Findings from this study suggest that a safe, low-cost, and relatively easy to implement intervention such as the RRMI has the potential to significantly improve the QOL of individuals with cancer. Higher QOL is associated with improved well-being and cancer prognoses, including decreased side effects,21,22 decreased morbidity, 23 and increased lifespan. 23 Cancer survivors generally report having more comorbid conditions, higher physical symptom burden, especially fatigue, insomnia and pain, compared with the general population. 39
In addition, individuals with cancer often experience higher levels of psychological distress.11,40,41 Negative emotions experienced by them include fear (e.g., of dying and recurrence), trauma, anxiety, grief, worry, hopelessness/helplessness, and a loss of peace.24,40,42 -45 Such conditions of stress have been shown to weaken the immune system’s response to cancer in various studies. 41 In general, these conditions of stress are detrimental to the conditions that need to prevail for cancer patients to heal. Stressful life events, including increased financial burdens, 15 and their related emotional responses, are most likely to result in detrimental long-term or permanent changes in several factors, including emotional well-being (e.g., increased anxiety and depression symptoms)44,46; physiological well-being (e.g., hormonal imbalances, digestive issues, and continued immune suppression; decreased apoptosis, decreased enzymes that degrade chemical carcinogens, and reduced ability to repair cellular DNA).45,47,48 Changes in behavior (e.g., greater alcohol and tobacco consumption, lower physical activity levels as well as poorer dietary and sleep quality) are also observed in cancer patients.46,49,50 The RRMI raises participants’ awareness to the role of stress in impeding disease recovery. It provides ways in which cancer patients can recognize, accept and manage their stress, so healing or disease recovery can occur.10,28
The RRMI significantly increased cancer participants’ emotional well-being at month 6 compared with baseline. This finding suggests that the information and tools provided by the RRMI and introduced to cancer participants with the aim of helping to improve emotional well-being (Table 1) are likely to have a positive impact. In addition to increased emotional well-being associated with the RRMI, our current findings indicate that not living alone (including living with pets), is associated with higher emotional well-being as compared with living alone. Furthermore, the significant increase in social and family well-being at month 6 compared with baseline also appears to reflect a positive influence of the RRMI’s approach in helping all cancer participants recognize the importance of social support (Table 1). Companionship and social support are critical contributors to higher emotional and social well-being. After cancer diagnosis, larger social networks and greater social support/integration have been related to higher QOL, 51 while socially isolated individuals experience increased risk of all-cause and cancer mortality. 52
Meaning, peace, and faith scores were also significantly increased at month 6 compared with baseline.

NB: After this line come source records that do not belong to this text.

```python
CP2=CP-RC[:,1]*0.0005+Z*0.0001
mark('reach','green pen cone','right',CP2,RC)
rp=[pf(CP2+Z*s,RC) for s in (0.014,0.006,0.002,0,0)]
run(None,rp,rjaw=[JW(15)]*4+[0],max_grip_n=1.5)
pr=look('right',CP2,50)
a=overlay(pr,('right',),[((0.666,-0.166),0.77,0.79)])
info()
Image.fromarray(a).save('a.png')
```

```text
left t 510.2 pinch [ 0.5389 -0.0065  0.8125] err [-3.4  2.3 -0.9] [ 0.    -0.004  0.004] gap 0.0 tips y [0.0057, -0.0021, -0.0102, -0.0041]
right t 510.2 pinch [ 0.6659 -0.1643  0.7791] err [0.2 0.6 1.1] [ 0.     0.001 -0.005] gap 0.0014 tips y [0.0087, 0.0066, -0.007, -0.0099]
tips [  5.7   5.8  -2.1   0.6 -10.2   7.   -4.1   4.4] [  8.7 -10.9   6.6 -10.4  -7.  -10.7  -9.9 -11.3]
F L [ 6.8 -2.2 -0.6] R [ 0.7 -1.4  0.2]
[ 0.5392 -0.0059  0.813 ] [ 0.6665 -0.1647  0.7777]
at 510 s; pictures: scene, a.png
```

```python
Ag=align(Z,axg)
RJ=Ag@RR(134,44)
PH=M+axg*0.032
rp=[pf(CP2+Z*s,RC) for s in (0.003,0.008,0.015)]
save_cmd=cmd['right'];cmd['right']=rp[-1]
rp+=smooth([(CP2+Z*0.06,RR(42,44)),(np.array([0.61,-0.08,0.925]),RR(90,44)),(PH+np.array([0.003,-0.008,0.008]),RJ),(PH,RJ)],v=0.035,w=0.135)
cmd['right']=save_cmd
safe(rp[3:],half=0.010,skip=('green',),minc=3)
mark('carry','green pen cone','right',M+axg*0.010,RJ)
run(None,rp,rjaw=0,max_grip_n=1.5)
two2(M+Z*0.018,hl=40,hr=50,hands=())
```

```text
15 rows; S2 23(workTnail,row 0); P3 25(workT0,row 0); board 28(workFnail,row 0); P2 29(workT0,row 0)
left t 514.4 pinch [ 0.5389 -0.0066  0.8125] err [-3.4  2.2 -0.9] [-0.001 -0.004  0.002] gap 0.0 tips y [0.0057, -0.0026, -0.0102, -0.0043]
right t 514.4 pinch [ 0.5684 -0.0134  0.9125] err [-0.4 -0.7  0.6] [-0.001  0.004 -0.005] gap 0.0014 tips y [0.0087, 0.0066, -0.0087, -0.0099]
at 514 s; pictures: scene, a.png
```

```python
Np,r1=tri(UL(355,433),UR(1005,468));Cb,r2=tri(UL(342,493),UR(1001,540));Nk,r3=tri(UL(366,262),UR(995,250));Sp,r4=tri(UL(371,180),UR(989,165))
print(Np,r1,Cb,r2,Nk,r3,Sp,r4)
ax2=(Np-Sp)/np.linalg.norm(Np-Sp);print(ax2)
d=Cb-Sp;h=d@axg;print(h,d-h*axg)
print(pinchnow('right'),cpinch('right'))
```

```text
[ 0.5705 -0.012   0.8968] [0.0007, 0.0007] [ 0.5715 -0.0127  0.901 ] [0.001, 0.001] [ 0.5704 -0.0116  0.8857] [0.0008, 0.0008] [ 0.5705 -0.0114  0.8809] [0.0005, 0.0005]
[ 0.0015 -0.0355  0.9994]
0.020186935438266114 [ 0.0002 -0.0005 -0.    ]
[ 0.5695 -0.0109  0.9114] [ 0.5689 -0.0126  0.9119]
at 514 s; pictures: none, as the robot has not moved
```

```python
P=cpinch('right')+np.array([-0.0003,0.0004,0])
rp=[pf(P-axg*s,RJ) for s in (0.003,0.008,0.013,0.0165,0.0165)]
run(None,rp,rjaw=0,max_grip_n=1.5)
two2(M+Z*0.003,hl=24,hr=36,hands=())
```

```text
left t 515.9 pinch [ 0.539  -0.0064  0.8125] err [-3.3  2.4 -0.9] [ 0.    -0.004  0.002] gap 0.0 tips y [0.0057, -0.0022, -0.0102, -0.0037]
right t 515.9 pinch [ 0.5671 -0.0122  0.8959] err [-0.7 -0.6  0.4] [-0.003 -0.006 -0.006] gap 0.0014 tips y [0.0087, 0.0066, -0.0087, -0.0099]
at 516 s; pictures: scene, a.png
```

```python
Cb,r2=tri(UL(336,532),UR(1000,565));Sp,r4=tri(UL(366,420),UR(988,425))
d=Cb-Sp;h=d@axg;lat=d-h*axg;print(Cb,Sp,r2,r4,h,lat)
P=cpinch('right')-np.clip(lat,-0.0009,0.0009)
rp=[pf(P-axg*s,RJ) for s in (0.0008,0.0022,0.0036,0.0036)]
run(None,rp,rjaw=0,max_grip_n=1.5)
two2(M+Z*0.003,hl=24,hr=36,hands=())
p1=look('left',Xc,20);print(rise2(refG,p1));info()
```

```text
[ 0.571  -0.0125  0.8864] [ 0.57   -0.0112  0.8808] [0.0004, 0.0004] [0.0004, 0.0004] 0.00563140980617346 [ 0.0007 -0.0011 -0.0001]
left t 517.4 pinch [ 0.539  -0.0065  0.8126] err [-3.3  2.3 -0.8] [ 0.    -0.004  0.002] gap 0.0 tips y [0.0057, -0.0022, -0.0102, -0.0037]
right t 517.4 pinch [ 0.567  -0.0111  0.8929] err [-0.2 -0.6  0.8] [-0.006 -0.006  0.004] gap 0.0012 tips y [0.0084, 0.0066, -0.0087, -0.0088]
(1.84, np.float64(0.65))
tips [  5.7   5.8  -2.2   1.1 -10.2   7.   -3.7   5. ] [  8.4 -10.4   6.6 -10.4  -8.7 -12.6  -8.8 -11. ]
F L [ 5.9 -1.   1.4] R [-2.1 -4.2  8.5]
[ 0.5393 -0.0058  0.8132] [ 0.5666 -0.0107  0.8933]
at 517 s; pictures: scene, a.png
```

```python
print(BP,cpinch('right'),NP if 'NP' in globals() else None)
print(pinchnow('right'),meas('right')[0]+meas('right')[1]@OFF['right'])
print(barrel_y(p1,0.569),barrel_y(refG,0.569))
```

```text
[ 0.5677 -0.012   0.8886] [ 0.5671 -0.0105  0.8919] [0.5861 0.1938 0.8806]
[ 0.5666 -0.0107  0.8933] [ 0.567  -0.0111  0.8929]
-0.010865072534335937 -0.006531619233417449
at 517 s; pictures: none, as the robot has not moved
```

The tools provided by the RRMI in these areas (Table 1) also appear to improve the meaning, peace and faith scores. This is of particular importance, given that a cancer diagnosis may threaten people’s sense of meaning in life and affect their life purpose and priorities. 53 Regaining or discovering their meaning in life, and accepting their disease, have been shown to improve individuals’ cancer coping strategies and psychological well-being. 54 Sense of peace is also strongly associated with mental health. 55 Increased sense of peace, that is, reduced stress, also triggers healing. 56
There is substantial evidence that links greater spiritual well-being with better health outcomes, and ability to cope with illness, including terminal illness.23,37 Low spiritual well-being in people with cancer has been associated with worse physical and mental health, among other dysfunctions.37,57 High spiritual well-being is positively correlated with fighting spirit and negatively correlated with feelings of helplessness/hopelessness. 37 Given that the RRMI showed significant increases in FACIT-Sp and FACIT-Sp-12 scores at month 6 compared with baseline, it is likely that RRMI participants find hope, along with a reawakening of their fighting spirit, to commit to living. These attributes have been reported to improve QOL, and extend the lifespan of cancer patients.58 -60
A cancer diagnosis can make it difficult for individuals to feel that they have control over their lives.61,62 The RRMI empowers people to be active in taking responsibility for all aspects of their lives, and to include their intuition in their decision-making processes (Table 1). These are key RRMI lifestyle factors, and are likely contributing factors toward the increased QOL observed in this study.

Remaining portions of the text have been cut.